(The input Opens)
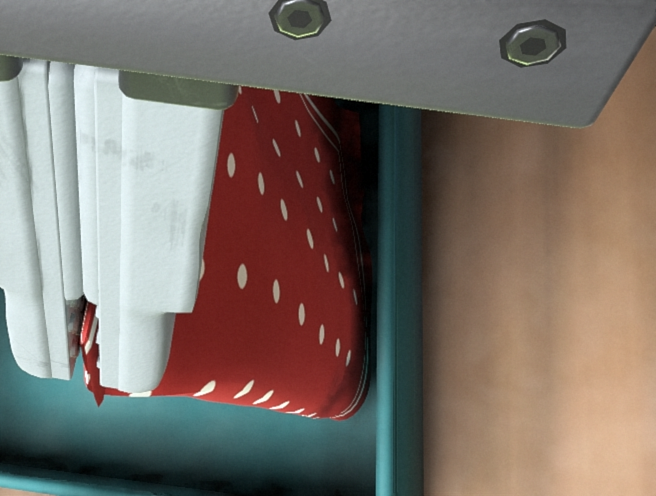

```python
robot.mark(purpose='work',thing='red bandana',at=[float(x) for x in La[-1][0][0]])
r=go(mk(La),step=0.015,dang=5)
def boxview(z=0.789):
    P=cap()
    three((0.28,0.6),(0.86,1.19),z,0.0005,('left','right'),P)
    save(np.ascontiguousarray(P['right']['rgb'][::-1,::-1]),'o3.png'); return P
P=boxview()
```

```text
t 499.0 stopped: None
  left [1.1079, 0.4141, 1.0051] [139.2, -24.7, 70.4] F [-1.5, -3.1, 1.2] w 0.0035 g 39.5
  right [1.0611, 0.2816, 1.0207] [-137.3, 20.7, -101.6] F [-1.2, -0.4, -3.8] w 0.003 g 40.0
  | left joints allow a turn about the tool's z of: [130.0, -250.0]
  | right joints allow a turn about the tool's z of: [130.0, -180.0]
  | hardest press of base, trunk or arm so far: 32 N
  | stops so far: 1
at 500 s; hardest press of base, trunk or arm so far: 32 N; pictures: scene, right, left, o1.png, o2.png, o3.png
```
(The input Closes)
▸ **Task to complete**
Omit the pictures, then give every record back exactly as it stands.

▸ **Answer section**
```python
robot.mark(purpose='work',thing='red bandana',at=[float(x) for x in La[-1][0][0]])
r=go(mk(La),step=0.015,dang=5)
def boxview(z=0.789):
    P=cap()
    three((0.28,0.6),(0.86,1.19),z,0.0005,('left','right'),P)
    save(np.ascontiguousarray(P['right']['rgb'][::-1,::-1]),'o3.png'); return P
P=boxview()
```

```text
t 499.0 stopped: None
  left [1.1079, 0.4141, 1.0051] [139.2, -24.7, 70.4] F [-1.5, -3.1, 1.2] w 0.0035 g 39.5
  right [1.0611, 0.2816, 1.0207] [-137.3, 20.7, -101.6] F [-1.2, -0.4, -3.8] w 0.003 g 40.0
  | left joints allow a turn about the tool's z of: [130.0, -250.0]
  | right joints allow a turn about the tool's z of: [130.0, -180.0]
  | hardest press of base, trunk or arm so far: 32 N
  | stops so far: 1
at 500 s; hardest press of base, trunk or arm so far: 32 N; pictures: scene, right, left, o1.png, o2.png, o3.png
```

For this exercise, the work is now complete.